Bild: Auch die "New Topographics" wurden weiterentwickelt: Hier eine unbetitelt…
HANNOVER taz | Könnte der 1975 verstorbene Fotokünstler Walker Evans diese
Ausstellung sehen, er würde sich wohl die Augen reiben. Da hängen
großformatige Farbfotos von inszenierten Schnittblumen neben
kleinformatigen Schwarz-Weiß-Fotos von graubraunen Feldwegen. Eine Serie
von Frauen, die kurz nach der Entbindung nackt mit ihrem Neugeborenem im
Arm für die Kamera posieren, hängt gegenüber einer Serie von frontal
abgelichteten Industriebauten. All das, so will es das Ausstellungskonzept,
soll seinen Ausgangspunkt haben im Begriff des "dokumentarischen Stils",
den Walker Evans im Jahr 1971 geprägt hat.
Evans wollte mit dem Begriff des "dokumentarischen Stils" klarmachen, dass
er seine Fotos nicht nur für Dokumente hält, sondern für den Ausdruck einer
subjektiven Sicht auf die Welt und damit für Kunst. In der Ausstellung
"Photography Calling!" im Sprengel Museum in Hannover wollen die beiden
Kuratoren Inka Schube und Thomas Weski zeigen, wie sich die künstlerische
Fotografie ausgehend von Evans "dokumentarischem Stil" entwickelt hat.
Gezeigt werden insgesamt 430 Werke von 31 FotografInnen. Arbeiten von Evans
sind nicht dabei.
Rund die Hälfte der Fotos stammt aus der Sammlung der Niedersächsischen
Sparkassenstiftung, die als Kooperationspartnerin an der Ausstellung
beteiligt ist. Die Bandbreite reicht von Robert Adams und Lewis Baltz über
Diane Arbus, Elisabeth Neudörfl, Lee Friedlander zu Thomas Demand, Andreas
Gursky und Tobias Zielony. Für alle greift der Begriff des
"dokumentarischen Stils" zu kurz: Sie dokumentieren nicht nur, was ihnen
die Welt bietet, sondern sie konstruieren sie zugleich.
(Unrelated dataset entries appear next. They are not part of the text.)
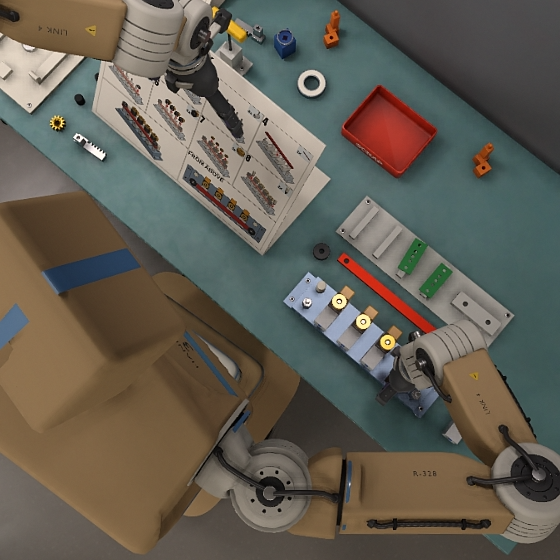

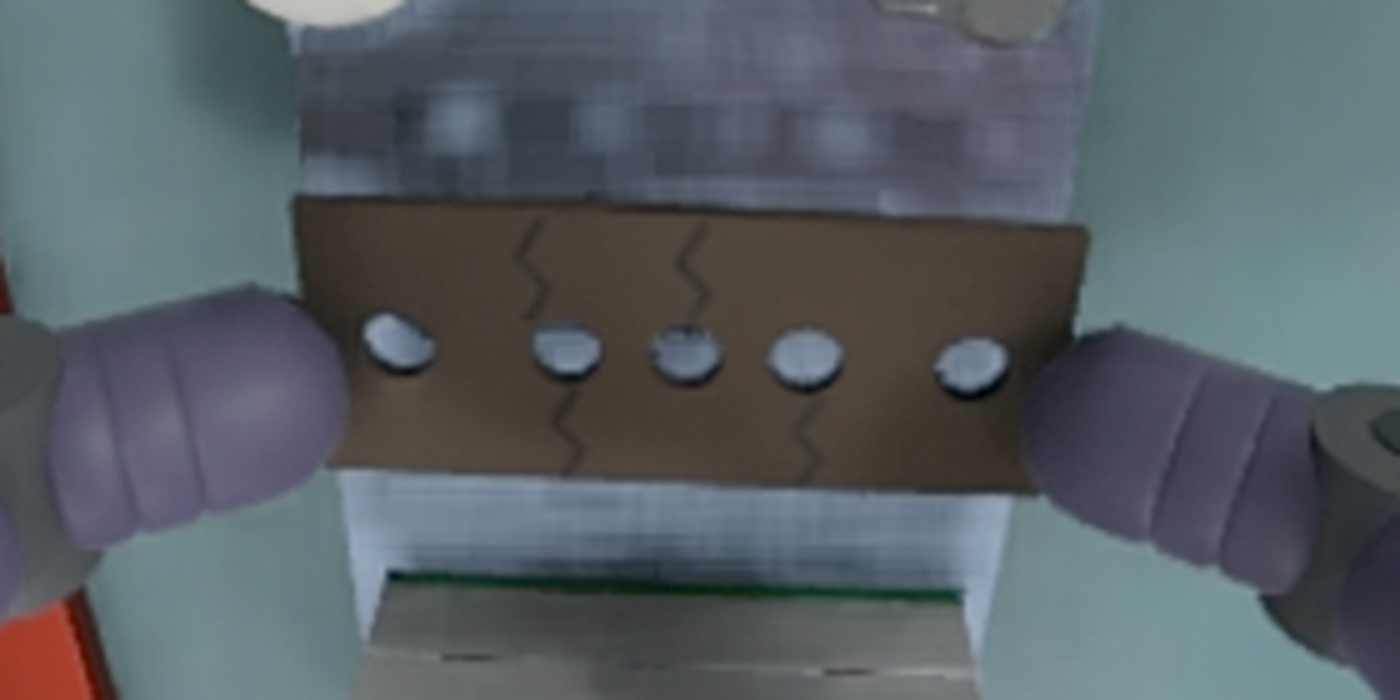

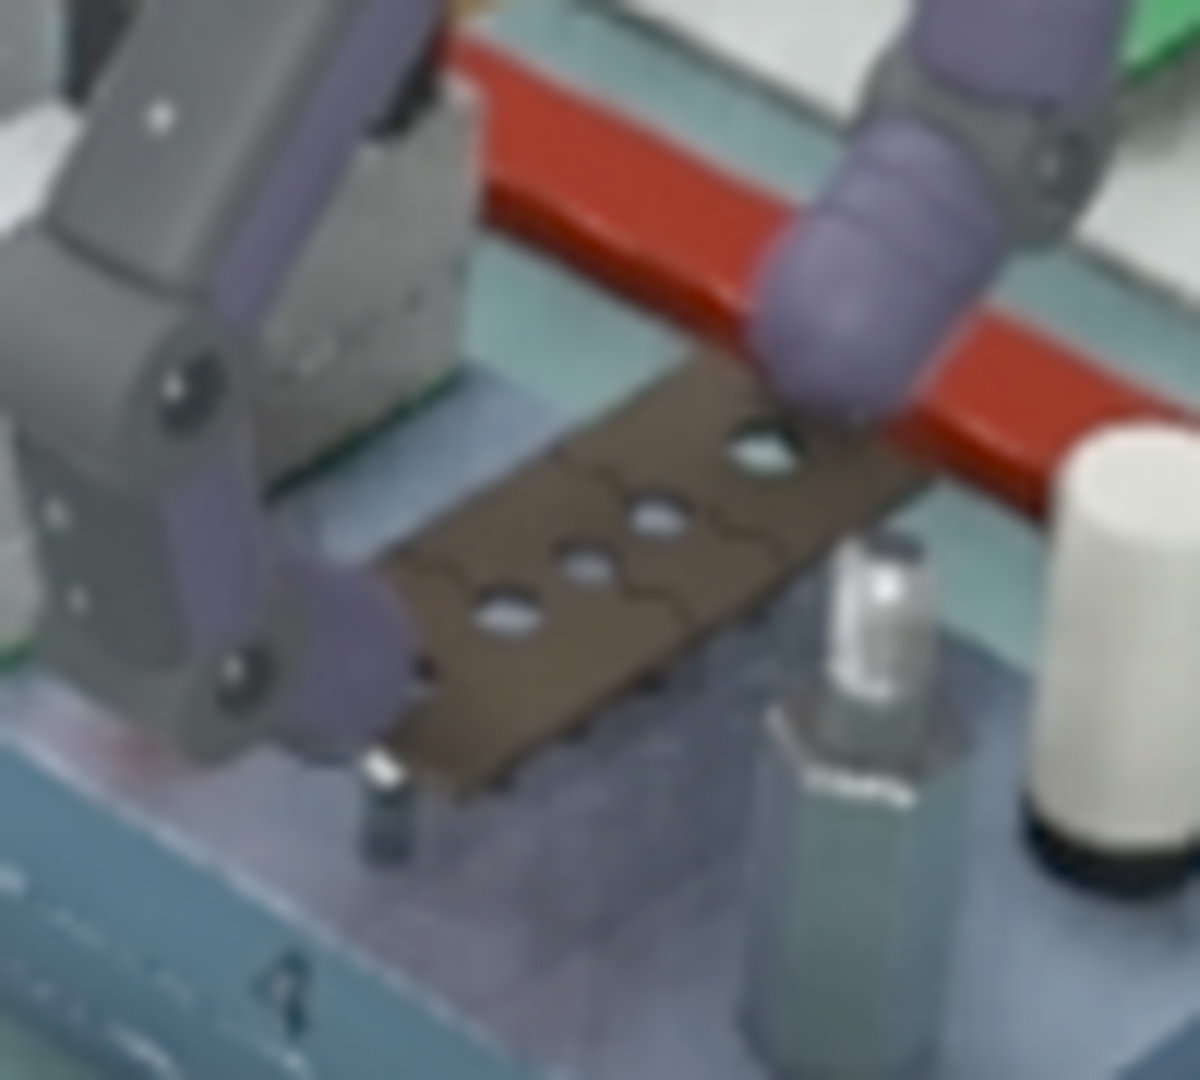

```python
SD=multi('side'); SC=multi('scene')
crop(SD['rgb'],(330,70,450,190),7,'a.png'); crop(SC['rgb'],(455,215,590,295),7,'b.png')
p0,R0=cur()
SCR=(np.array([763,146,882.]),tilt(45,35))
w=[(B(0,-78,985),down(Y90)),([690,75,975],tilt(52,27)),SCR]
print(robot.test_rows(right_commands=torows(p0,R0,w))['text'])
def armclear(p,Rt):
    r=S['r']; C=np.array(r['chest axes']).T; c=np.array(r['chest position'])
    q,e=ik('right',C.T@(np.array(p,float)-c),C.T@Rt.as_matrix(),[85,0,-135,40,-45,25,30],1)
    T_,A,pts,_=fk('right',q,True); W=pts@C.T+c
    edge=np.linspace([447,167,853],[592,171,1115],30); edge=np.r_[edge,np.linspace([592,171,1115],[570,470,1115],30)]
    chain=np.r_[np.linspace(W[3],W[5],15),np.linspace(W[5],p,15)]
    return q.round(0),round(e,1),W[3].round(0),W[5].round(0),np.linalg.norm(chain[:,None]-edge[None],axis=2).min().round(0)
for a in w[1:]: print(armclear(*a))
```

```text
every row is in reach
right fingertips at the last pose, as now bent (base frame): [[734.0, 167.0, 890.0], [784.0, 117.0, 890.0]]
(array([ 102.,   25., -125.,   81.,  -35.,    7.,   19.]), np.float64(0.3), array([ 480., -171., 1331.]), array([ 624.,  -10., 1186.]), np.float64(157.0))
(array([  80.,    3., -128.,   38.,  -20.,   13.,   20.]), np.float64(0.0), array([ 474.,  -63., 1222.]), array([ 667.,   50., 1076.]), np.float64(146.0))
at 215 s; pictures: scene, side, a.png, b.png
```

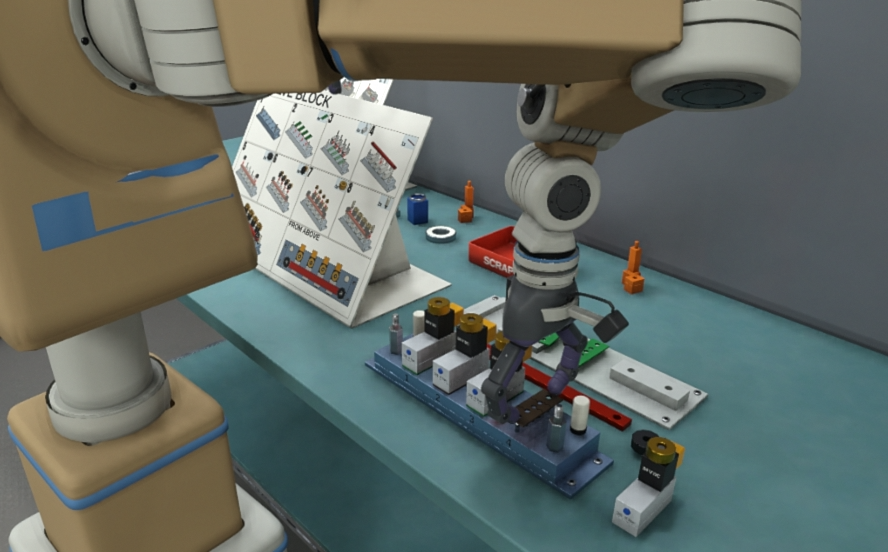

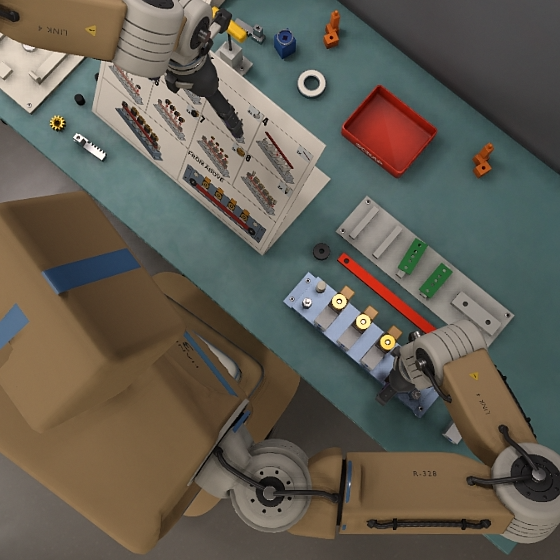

Bereits jene Künstler, die Mitte der 1970er Jahre unter dem Label "New
Topographics" bekannt geworden sind, verfolgen keinen dokumentarischen
Ansatz mehr, sondern arbeiten mit einer konzeptionellen Herangehensweise,
die ihre Arbeiten anschlussfähig machte an den Kunstdiskurs ihrer Zeit.
Die Fotos von Robert Adams und Lewis Baltz etwa zeigen, wie amerikanische
Naturlandschaften und Siedlungen ineinander übergehen. Die Darstellung des
unspektakulären Alltags bewerkstelligen Adams und Baltz mit unspektakulären
fotografischen Mitteln. Das Konzept der fotografischen Objektivität wird
streng durchgehalten. Seinerzeit war von einem "stillosen Stil" die Rede.
Wiederzufinden ist dieser auch bei den Industriebauten-Fotos von Bernd und
Hilla Becher, die ebenfalls in Hannover gezeigt werden.
Zu sehen ist, wie Elisabeth Neudörfl die Ideen von "New Topographics"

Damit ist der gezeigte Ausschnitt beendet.